Czyimi rękami Czarnek i Pawlak będą kontrolować szkoły przyjazne LGBTQ+?

Nie lekceważyłbym zapowiedzi ministra edukacji, iż chciałby się przyjrzeć szkołom przyjaznym LGBTQ+. Tak samo poważnie trzeba potraktować zapowiedź Rzecznika Praw Dziecka, że szkoły te zostaną skontrolowane. Problem w tym, kto zechce podjąć się tej misji w imieniu ministra Czarnka i rzecznika Pawlaka?

Poznałem kilku łódzkich kuratorów i jednego z innego rejonu. Wszyscy narzekali na opór urzędników. Mówili, że kurator niewiele może. Jak urzędnik się uprze, że czegoś nie zrobi, to nie ma mocnych. Oczywiście otwartego buntu w kuratorium nie ma, jest zwykłe przeciąganie sprawy, z której w końcu nic nie wychodzi.
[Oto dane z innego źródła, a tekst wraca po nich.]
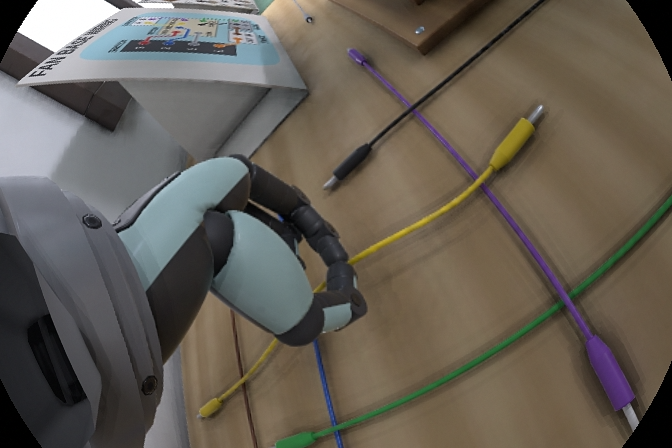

To wszystko prawda. Poznałem paru urzędników z kuratorium. Podkreślali, że nie wykonywali politycznych poleceń kuratora, gdyż nie chcieli sobie psuć życiorysu. Żaden kurator nie był w stanie zmusić ich do tego, co uważali za hańbiące zadanie. Nawet jak na polecenie kuratora przyszli skontrolować jakąś szkołę, to tak naprawdę żadnej kontroli nie robili. To bardzo polski sposób oporu wobec głupoty przełożonych, ale widocznie inaczej się nie da.

Jeśli Czarnek i Pawlak chcą naprawdę skontrolować szkoły przyjazne LGBTQ+, muszą mieć do tej brudnej roboty swoich ludzi. W kuratorium mogą nie znaleźć ani jednego. No chyba że dwie kadencje PiS zrobiły swoje i porządnych ludzi w kuratoriach oświaty już nie ma.